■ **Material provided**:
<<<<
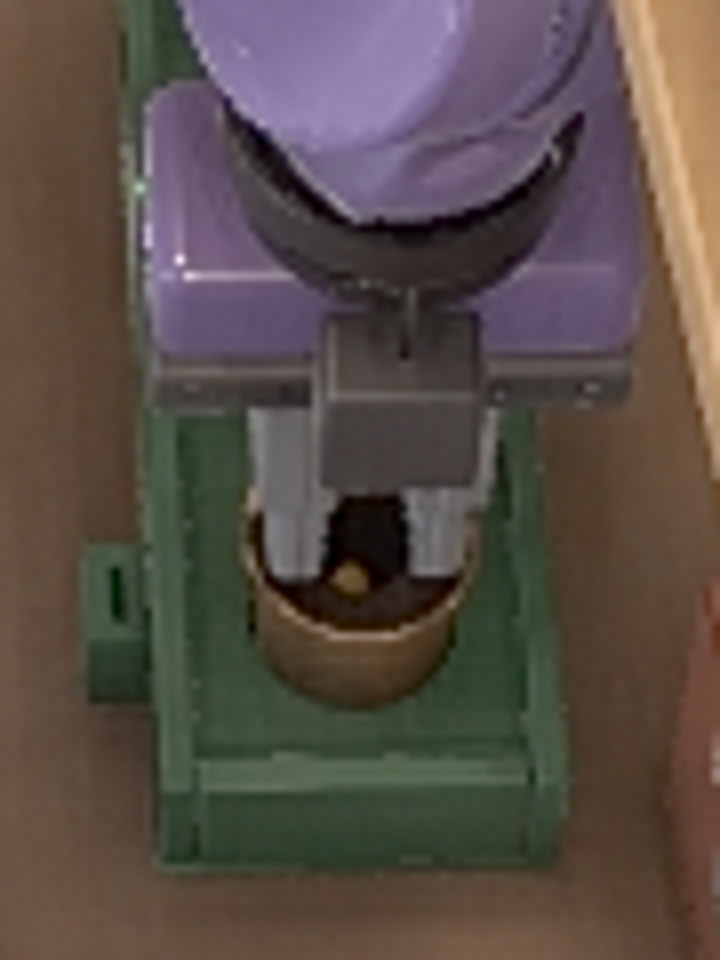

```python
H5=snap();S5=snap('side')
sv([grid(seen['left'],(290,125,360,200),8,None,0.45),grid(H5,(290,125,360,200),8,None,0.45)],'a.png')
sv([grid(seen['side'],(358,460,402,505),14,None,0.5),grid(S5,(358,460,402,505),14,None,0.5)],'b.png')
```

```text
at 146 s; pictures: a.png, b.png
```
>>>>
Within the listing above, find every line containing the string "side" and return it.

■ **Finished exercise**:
H5=snap();S5=snap('side')
sv([grid(seen['side'],(358,460,402,505),14,None,0.5),grid(S5,(358,460,402,505),14,None,0.5)],'b.png')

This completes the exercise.